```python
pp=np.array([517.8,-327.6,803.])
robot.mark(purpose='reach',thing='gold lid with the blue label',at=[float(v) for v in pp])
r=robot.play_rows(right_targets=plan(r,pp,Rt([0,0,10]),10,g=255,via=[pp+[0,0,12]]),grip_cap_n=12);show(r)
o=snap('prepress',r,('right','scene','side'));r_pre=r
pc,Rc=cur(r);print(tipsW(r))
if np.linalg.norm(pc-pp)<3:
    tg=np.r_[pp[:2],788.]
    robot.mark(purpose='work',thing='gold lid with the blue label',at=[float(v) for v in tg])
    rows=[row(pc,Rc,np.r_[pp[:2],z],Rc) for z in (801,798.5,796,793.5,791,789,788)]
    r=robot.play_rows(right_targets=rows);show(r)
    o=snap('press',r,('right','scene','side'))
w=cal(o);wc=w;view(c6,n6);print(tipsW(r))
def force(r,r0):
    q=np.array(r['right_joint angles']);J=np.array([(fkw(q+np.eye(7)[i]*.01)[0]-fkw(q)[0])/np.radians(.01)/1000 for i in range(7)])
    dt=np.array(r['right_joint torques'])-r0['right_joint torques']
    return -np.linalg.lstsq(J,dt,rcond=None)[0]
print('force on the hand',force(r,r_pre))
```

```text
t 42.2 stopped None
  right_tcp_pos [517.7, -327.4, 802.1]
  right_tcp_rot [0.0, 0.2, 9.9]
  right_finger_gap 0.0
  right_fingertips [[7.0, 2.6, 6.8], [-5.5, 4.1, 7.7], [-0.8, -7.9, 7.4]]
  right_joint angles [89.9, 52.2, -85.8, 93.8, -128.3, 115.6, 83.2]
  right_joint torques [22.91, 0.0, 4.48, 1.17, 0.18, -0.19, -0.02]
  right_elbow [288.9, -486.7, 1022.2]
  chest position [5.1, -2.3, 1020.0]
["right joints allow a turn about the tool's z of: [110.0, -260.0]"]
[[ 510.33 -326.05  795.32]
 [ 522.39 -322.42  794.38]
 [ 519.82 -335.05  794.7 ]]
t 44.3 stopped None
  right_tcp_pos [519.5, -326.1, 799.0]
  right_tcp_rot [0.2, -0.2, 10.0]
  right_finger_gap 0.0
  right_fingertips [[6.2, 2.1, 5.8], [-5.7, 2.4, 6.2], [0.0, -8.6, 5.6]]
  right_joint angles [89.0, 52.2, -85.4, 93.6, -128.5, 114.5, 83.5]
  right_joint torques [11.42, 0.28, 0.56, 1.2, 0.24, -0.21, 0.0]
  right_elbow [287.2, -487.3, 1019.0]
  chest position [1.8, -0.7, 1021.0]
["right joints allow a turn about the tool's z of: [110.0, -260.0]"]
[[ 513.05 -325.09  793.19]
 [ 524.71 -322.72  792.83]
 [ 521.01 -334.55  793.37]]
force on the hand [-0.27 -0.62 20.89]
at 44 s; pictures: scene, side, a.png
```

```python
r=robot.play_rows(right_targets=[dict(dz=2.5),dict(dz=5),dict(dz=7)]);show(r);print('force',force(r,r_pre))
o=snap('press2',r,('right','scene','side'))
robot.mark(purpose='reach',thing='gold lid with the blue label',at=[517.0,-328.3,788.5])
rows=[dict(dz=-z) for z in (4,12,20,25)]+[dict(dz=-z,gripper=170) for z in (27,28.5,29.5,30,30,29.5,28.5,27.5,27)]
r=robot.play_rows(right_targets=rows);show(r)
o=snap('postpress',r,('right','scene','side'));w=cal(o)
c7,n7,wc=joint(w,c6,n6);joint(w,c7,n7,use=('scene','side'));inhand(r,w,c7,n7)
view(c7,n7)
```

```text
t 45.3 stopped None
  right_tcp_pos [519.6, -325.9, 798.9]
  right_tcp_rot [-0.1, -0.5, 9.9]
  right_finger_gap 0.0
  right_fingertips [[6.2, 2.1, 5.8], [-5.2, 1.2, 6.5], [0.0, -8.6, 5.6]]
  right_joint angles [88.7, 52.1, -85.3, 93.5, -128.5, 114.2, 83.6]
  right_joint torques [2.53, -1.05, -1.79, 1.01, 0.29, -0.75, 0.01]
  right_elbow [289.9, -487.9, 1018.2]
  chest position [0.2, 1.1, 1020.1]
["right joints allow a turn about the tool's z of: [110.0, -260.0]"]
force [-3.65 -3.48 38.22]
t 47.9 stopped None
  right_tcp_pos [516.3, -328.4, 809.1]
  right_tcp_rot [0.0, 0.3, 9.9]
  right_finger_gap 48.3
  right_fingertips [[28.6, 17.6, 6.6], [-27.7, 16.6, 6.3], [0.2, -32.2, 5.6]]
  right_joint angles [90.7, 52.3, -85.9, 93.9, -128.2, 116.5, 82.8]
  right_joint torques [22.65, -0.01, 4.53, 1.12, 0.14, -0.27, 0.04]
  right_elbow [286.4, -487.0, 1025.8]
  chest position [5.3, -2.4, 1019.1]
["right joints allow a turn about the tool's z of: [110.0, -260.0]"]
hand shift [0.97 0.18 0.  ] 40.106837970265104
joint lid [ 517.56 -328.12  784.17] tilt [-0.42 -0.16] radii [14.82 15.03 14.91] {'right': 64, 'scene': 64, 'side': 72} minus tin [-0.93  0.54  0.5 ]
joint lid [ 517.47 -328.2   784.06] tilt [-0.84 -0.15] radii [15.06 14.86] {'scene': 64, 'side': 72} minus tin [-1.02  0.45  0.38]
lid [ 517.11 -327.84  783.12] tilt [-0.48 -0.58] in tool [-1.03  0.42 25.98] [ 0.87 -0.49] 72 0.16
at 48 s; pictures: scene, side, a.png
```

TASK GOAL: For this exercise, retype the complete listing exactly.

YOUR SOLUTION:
```python
pp=np.array([517.8,-327.6,803.])
robot.mark(purpose='reach',thing='gold lid with the blue label',at=[float(v) for v in pp])
r=robot.play_rows(right_targets=plan(r,pp,Rt([0,0,10]),10,g=255,via=[pp+[0,0,12]]),grip_cap_n=12);show(r)
o=snap('prepress',r,('right','scene','side'));r_pre=r
pc,Rc=cur(r);print(tipsW(r))
if np.linalg.norm(pc-pp)<3:
    tg=np.r_[pp[:2],788.]
    robot.mark(purpose='work',thing='gold lid with the blue label',at=[float(v) for v in tg])
    rows=[row(pc,Rc,np.r_[pp[:2],z],Rc) for z in (801,798.5,796,793.5,791,789,788)]
    r=robot.play_rows(right_targets=rows);show(r)
    o=snap('press',r,('right','scene','side'))
w=cal(o);wc=w;view(c6,n6);print(tipsW(r))
def force(r,r0):
    q=np.array(r['right_joint angles']);J=np.array([(fkw(q+np.eye(7)[i]*.01)[0]-fkw(q)[0])/np.radians(.01)/1000 for i in range(7)])
    dt=np.array(r['right_joint torques'])-r0['right_joint torques']
    return -np.linalg.lstsq(J,dt,rcond=None)[0]
print('force on the hand',force(r,r_pre))
```

```text
t 42.2 stopped None
  right_tcp_pos [517.7, -327.4, 802.1]
  right_tcp_rot [0.0, 0.2, 9.9]
  right_finger_gap 0.0
  right_fingertips [[7.0, 2.6, 6.8], [-5.5, 4.1, 7.7], [-0.8, -7.9, 7.4]]
  right_joint angles [89.9, 52.2, -85.8, 93.8, -128.3, 115.6, 83.2]
  right_joint torques [22.91, 0.0, 4.48, 1.17, 0.18, -0.19, -0.02]
  right_elbow [288.9, -486.7, 1022.2]
  chest position [5.1, -2.3, 1020.0]
["right joints allow a turn about the tool's z of: [110.0, -260.0]"]
[[ 510.33 -326.05  795.32]
 [ 522.39 -322.42  794.38]
 [ 519.82 -335.05  794.7 ]]
t 44.3 stopped None
  right_tcp_pos [519.5, -326.1, 799.0]
  right_tcp_rot [0.2, -0.2, 10.0]
  right_finger_gap 0.0
  right_fingertips [[6.2, 2.1, 5.8], [-5.7, 2.4, 6.2], [0.0, -8.6, 5.6]]
  right_joint angles [89.0, 52.2, -85.4, 93.6, -128.5, 114.5, 83.5]
  right_joint torques [11.42, 0.28, 0.56, 1.2, 0.24, -0.21, 0.0]
  right_elbow [287.2, -487.3, 1019.0]
  chest position [1.8, -0.7, 1021.0]
["right joints allow a turn about the tool's z of: [110.0, -260.0]"]
[[ 513.05 -325.09  793.19]
 [ 524.71 -322.72  792.83]
 [ 521.01 -334.55  793.37]]
force on the hand [-0.27 -0.62 20.89]
at 44 s; pictures: scene, side, a.png
```

```python
r=robot.play_rows(right_targets=[dict(dz=2.5),dict(dz=5),dict(dz=7)]);show(r);print('force',force(r,r_pre))
o=snap('press2',r,('right','scene','side'))
robot.mark(purpose='reach',thing='gold lid with the blue label',at=[517.0,-328.3,788.5])
rows=[dict(dz=-z) for z in (4,12,20,25)]+[dict(dz=-z,gripper=170) for z in (27,28.5,29.5,30,30,29.5,28.5,27.5,27)]
r=robot.play_rows(right_targets=rows);show(r)
o=snap('postpress',r,('right','scene','side'));w=cal(o)
c7,n7,wc=joint(w,c6,n6);joint(w,c7,n7,use=('scene','side'));inhand(r,w,c7,n7)
view(c7,n7)
```

```text
t 45.3 stopped None
  right_tcp_pos [519.6, -325.9, 798.9]
  right_tcp_rot [-0.1, -0.5, 9.9]
  right_finger_gap 0.0
  right_fingertips [[6.2, 2.1, 5.8], [-5.2, 1.2, 6.5], [0.0, -8.6, 5.6]]
  right_joint angles [88.7, 52.1, -85.3, 93.5, -128.5, 114.2, 83.6]
  right_joint torques [2.53, -1.05, -1.79, 1.01, 0.29, -0.75, 0.01]
  right_elbow [289.9, -487.9, 1018.2]
  chest position [0.2, 1.1, 1020.1]
["right joints allow a turn about the tool's z of: [110.0, -260.0]"]
force [-3.65 -3.48 38.22]
t 47.9 stopped None
  right_tcp_pos [516.3, -328.4, 809.1]
  right_tcp_rot [0.0, 0.3, 9.9]
  right_finger_gap 48.3
  right_fingertips [[28.6, 17.6, 6.6], [-27.7, 16.6, 6.3], [0.2, -32.2, 5.6]]
  right_joint angles [90.7, 52.3, -85.9, 93.9, -128.2, 116.5, 82.8]
  right_joint torques [22.65, -0.01, 4.53, 1.12, 0.14, -0.27, 0.04]
  right_elbow [286.4, -487.0, 1025.8]
  chest position [5.3, -2.4, 1019.1]
["right joints allow a turn about the tool's z of: [110.0, -260.0]"]
hand shift [0.97 0.18 0.  ] 40.106837970265104
joint lid [ 517.56 -328.12  784.17] tilt [-0.42 -0.16] radii [14.82 15.03 14.91] {'right': 64, 'scene': 64, 'side': 72} minus tin [-0.93  0.54  0.5 ]
joint lid [ 517.47 -328.2   784.06] tilt [-0.84 -0.15] radii [15.06 14.86] {'scene': 64, 'side': 72} minus tin [-1.02  0.45  0.38]
lid [ 517.11 -327.84  783.12] tilt [-0.48 -0.58] in tool [-1.03  0.42 25.98] [ 0.87 -0.49] 72 0.16
at 48 s; pictures: scene, side, a.png
```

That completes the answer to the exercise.